O ex-presidente do BES não acredita que tenha sido a ocultação de dívida na ESI a causar o colapso do GES e do banco, justificando que esta foi conhecida antes de um aumento de capital que foi um «absoluto sucesso».

Ricardo Salgado defende, então, que foram a «volatilidade das ações e a fuga de depósitos que ditaram o fim do BES». Ou seja, que a culpa foi do Banco de Portugal.
 

«A indecisão do Banco de Portugal na questão da governance causou desconfiança no mercado».


O banqueiro isenta-se de responsabilidades no que à sua sucessão diz respeito, já que a intervenção do Banco de Portugal nesse aspeto - exigindo a separação entre a área financeira e a não-financeira do GES - foi feita após um aumento de capital com «o melhor resultado de sempre» no BES.

«Não houve nexo causal entre o problema da ESI e a quebra de confiança no BES, a partir de 20 de junho de 2014. Se a ESI tivesse causado a destruição do BES, o aumento de capital de maio e junho jamais teria sido feito com absoluto sucesso». 


Salgado sublinhou que, a 10 e 11 de julho de 2014, «em apenas dois dias», «o BES registou saídas de caixa de dois mil milhões de euros» e que, nessa altura, o Banco de Portugal estava «ciente» da necessidade de injetar capital no banco.

Aliás, Ricardo Salgado continua a defender que, se o grupo tivesse tido «tempo», ainda seria «viável», através de um aumento de capital na Rioforte, que «já estava em marcha», e de um apoio institucional, que «tinha permito estabilizar o passivo a médio prazo e que os ativos fossem vendidos com tranquilidade». Com a medida de resolução, apontou, «inviabilizou-se o BES».

O banqueiro sublinhou ainda que «o dinheiro não desapareceu», tendo apontando que o Novo Banco «beneficiou» dos ativos do BES.
 

«O dinheiro não foi para os bolsos dos acionistas, entre os quais se encontrava a família Espírito Santo. Mas o dinheiro não desapareceu.

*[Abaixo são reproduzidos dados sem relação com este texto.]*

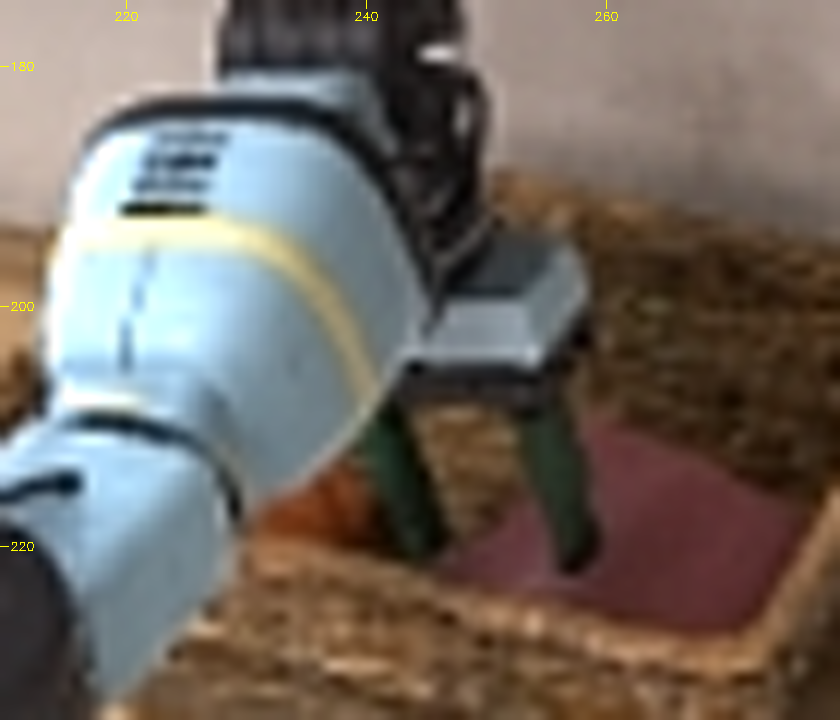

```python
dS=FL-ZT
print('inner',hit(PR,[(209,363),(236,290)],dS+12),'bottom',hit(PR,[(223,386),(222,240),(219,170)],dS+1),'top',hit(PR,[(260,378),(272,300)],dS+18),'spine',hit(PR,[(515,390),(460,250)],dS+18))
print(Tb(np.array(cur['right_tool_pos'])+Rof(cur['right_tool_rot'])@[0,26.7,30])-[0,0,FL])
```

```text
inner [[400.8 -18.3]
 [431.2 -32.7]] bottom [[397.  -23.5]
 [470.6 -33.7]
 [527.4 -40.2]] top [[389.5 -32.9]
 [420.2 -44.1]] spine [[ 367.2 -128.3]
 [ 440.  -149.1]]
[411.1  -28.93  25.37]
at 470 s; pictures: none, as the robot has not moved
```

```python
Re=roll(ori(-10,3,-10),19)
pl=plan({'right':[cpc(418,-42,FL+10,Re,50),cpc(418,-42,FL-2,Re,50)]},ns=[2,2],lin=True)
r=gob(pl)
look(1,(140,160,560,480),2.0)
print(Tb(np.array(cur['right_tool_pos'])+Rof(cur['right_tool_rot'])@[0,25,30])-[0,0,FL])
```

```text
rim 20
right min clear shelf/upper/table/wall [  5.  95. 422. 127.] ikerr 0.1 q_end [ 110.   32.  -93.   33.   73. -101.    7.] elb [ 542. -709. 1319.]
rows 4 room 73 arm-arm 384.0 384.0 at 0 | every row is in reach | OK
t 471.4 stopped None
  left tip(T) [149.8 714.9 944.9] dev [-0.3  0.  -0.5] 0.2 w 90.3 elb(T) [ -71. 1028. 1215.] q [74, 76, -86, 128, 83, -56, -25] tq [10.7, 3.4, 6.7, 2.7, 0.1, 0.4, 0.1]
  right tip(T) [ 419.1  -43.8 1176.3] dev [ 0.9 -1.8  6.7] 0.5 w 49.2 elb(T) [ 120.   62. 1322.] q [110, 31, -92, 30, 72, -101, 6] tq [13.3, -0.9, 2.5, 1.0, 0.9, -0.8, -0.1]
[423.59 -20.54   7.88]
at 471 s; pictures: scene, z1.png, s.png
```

Os ativos transitaram para o Novo Banco, por decisão do regulador (…) O relatório da KPMG sobre a ESI demonstra que não houve qualquer desvio de fundos».


Sobre as contas alteradas da ESI e a ocultação de cerca de 1,3 mil milhões de euros, o ex-presidente do BES voltou a repetir as palavras que já tinha afirmado na primeira audição, mesmo apesar de, entretanto, ter sido desmentido pelo contabilista do GES, Francisco Machado da Cruz, que o acusou de ter dado ordem para essa ocultação.
 

«Não dei instruções para a ocultação da dívida. Sabíamos que não tínhamos as contas consolidadas, essa era uma fragilidade».

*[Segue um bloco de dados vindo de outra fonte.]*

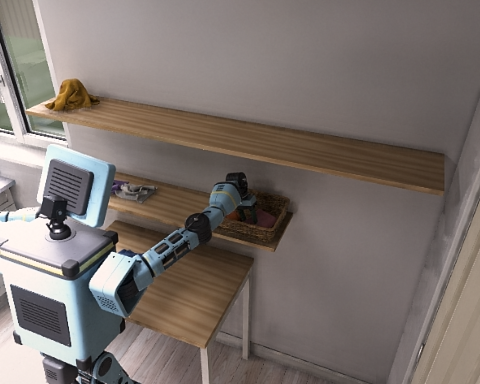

Ricardo Salgado acusou Machado da Cruz de já ter dado «cinco versões» da história, mas não admitiu, para já, processá-lo por o acusar de ter tido a ideia da manipulação das contas.

Desafiado pelo deputado do PSD, Carlos Abreu Amorim, a pedir desculpa aos clientes e acionistas do BES pelas suas responsabilidades no colapso do banco, o banqueiro rejeitou e citou Fernando Pessoa, ainda que mal.

«Pedir desculpa é pior do que não ter razão [a frase de Álvaro de Campos é «não dar desculpas é melhor que ter razão»]. Estou aqui a defender a minha razão. A melhor forma de defender os interesses dos clientes e acionistas é provar que tenho razão. Espero vir a obtê-la quando vier a ser julgado nos tribunais». 


«Se a família soubesse...»

O ex-presidente do BES sublinhou ainda que a família Espírito Santo investiu quase 100 milhões de euros em aumentos de capital em empresas do GES, em 2011 e já em 2014, provando que ninguém sabia dos problemas nem previa o colapso.
 

«Fizemos um aumento de capital da ES Control, em 2011, no qual eu e a minha família investimos 70 milhões de euros. Se soubéssemos que havia um problema, não o tínhamos feito senão estávamos a enganar-nos a nós próprios».

«Há ainda investimentos de 25 milhões no aumento de capital da Rioforte. Ninguém na família sabia o que se passava, senão não tínhamos investido os nossos recursos nesses dois aumentos de capital».